Consejos para comprar materiales de oficina

Suministros de oficina: papel, tóner, bolígrafos, carpetas, etc. – son uno de los pocos gastos en los que casi todas las organizaciones incurren. No importa si usted es una organización sin fines de lucro, con fines de lucro, del sector público, grande o pequeña – lo más probable es que necesite comprar suministros para apoyar sus operaciones.

Esta necesidad tan extendida y común ha dado como resultado que no haya escasez de fuentes para este tipo de suministros. Puedes encontrar un removedor de grapas en casi todas las tiendas de la esquina, sin importar las grandes cadenas de venta al por menor. Para las necesidades típicas de la oficina, cualquier número de proveedores comerciales, grandes o pequeños, le entregarán directamente a su escritorio.

Y ciertamente sería difícil encontrar un programa de compras en grupo sin algún tipo de oferta de material de oficina. Los suministros de oficina son una simple necesidad de funcionamiento de casi cualquier organización y hay un montón de proveedores que están dispuestos a satisfacer esa necesidad.

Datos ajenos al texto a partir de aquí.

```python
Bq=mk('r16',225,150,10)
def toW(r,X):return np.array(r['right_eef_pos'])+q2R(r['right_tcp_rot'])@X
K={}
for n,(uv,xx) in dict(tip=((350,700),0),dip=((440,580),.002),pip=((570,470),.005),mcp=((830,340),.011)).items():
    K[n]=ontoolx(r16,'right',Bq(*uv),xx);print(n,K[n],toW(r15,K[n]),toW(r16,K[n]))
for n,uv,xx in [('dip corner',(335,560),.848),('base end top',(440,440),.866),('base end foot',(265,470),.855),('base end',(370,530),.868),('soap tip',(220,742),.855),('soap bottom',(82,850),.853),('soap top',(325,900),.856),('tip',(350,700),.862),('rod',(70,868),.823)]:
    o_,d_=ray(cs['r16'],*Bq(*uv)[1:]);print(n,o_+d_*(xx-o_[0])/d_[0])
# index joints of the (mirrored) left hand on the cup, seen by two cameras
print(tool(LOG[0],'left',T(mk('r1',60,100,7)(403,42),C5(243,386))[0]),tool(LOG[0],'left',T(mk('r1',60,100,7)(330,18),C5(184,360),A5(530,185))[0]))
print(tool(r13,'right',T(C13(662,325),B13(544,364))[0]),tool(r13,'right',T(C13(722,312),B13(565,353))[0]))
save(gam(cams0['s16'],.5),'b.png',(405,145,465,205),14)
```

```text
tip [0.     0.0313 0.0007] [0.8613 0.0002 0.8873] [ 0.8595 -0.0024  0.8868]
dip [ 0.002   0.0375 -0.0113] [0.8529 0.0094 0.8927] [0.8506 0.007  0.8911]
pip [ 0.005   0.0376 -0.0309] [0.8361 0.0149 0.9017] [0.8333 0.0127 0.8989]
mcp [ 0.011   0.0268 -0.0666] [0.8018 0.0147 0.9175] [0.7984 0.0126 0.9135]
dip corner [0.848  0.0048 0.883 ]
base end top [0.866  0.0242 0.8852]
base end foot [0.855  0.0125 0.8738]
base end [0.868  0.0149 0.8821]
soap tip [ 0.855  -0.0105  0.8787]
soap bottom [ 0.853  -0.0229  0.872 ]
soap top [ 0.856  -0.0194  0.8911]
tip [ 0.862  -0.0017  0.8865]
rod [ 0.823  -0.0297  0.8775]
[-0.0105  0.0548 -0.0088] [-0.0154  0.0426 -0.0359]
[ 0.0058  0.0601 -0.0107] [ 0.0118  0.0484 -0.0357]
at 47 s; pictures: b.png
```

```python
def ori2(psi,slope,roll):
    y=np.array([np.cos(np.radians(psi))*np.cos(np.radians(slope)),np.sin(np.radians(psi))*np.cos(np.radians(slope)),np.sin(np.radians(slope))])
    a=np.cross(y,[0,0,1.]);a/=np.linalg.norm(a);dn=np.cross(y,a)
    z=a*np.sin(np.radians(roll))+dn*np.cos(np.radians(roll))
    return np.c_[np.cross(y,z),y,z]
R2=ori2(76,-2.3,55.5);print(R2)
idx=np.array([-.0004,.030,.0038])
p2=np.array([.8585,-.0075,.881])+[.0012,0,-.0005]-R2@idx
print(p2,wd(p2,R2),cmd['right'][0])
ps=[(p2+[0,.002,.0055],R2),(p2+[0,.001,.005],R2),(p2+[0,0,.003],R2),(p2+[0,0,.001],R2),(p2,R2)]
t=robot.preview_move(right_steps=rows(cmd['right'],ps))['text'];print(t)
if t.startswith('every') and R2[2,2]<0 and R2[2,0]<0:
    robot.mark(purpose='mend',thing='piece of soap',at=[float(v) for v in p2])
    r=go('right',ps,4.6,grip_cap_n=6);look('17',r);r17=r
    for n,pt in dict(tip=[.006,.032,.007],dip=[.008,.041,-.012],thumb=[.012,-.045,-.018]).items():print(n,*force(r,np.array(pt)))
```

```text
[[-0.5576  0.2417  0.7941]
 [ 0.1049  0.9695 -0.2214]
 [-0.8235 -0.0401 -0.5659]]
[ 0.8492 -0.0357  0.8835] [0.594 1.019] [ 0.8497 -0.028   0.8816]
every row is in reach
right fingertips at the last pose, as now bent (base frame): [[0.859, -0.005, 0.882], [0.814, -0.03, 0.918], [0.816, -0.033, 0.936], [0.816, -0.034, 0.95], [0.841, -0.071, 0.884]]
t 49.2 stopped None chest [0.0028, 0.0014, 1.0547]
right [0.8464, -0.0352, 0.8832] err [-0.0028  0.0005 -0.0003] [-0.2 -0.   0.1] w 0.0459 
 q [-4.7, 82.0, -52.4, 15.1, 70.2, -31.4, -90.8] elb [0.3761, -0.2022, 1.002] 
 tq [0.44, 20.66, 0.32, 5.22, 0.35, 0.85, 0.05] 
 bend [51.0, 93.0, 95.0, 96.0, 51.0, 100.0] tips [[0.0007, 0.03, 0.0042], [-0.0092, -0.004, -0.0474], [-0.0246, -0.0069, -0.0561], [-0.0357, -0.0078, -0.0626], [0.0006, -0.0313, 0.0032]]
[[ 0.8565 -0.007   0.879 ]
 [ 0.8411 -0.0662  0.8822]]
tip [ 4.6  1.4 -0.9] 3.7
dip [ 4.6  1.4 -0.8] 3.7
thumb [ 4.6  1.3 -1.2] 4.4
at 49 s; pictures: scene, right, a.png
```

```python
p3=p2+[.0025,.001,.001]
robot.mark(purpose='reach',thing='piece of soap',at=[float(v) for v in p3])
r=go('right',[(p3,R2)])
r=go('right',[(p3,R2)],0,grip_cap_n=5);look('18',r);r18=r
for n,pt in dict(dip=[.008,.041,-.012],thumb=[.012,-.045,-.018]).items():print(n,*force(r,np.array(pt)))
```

Sin embargo, argumentaríamos que la selección de la mejor fuente de suministro y la decisión de cómo comprar estos productos no es tan simple como parece. Dada la cantidad de dinero gastado en estos suministros – los cálculos oscilan entre 300 y 1.200 dólares por empleado al año – se podría considerar prestar un poco más de atención a esta área de gasto aparentemente inocua.

Con ese fin, aquí hay algunos puntos a considerar cuando esté ponderando sus presupuestos de gastos. Esperamos que algunos de estos consejos le ayuden a ahorrar un valioso espacio en su presupuesto… ¡y quizás le hagan pensar más estratégicamente en los suministros de oficina!

Sepa en qué se está gastando su dinero

Parece obvio, ¿verdad? La realidad es que las organizaciones a menudo se sorprenden al descubrir lo poco que saben acerca de dónde se asigna su presupuesto de suministros de oficina. Esto implica saber dónde se está gastando el dinero, y suele ser una combinación de muchas fuentes: tiendas minoristas, en línea, proveedores comerciales y gastos personales. Una rápida revisión de sus registros de cuentas por pagar debería darle una mejor idea de qué fuentes representan una parte significativa de su gasto total en suministros de oficina.

Recomendamos el uso de un socio de suministros de oficina establecido y orientado al servicio. Una empresa de renombre ofrecerá una amplia selección de productos, herramientas de compra en línea, plazos de entrega cortos, capacidad de informe y gestión de cuentas para apoyar todas sus necesidades, manteniendo al mismo tiempo los costos manejables.

Entienda lo que está comprando

Esto empieza por tener claro lo que consideras que está incluido en el “material de oficina”. Muchas organizaciones incluyen la limpieza básica de la oficina, la cocina y otros productos de limpieza en el presupuesto de suministros de oficina, y los proveedores se han apresurado a incluir esas líneas de productos en su discurso de venta. La mayoría de las veces, los suministros de oficina incluyen artículos consumibles muy usados como papel, tóner/tinta, bolígrafos, lápices, grapas y carpetas.

También suele incluir equipo y accesorios de oficina comunes, como papeleras, grapadoras, contenedores y aparatos de tecnología sencilla. Algunas organizaciones incluso incluyen artículos raramente comprados pero de gran valor, como muebles de oficina, estanterías y productos informáticos más caros como teclados y monitores.

Comprender la naturaleza de lo que compras te ayudará a pensar en la mejor manera de enfocar la compra de estos diferentes tipos de artículos. Por ejemplo Selfpaper vender algunos artículos de uso común y considere la posibilidad de probar productos genéricos/sin marca que a menudo tienen una calidad similar a un precio mucho más bajo. Trabajar con su proveedor para obtener una cotización para una compra única de alto costo podría ser el mejor enfoque para necesidades más ocasionales como muebles de oficina, materiales impresos o tecnología, en lugar de comprar simplemente de un catálogo.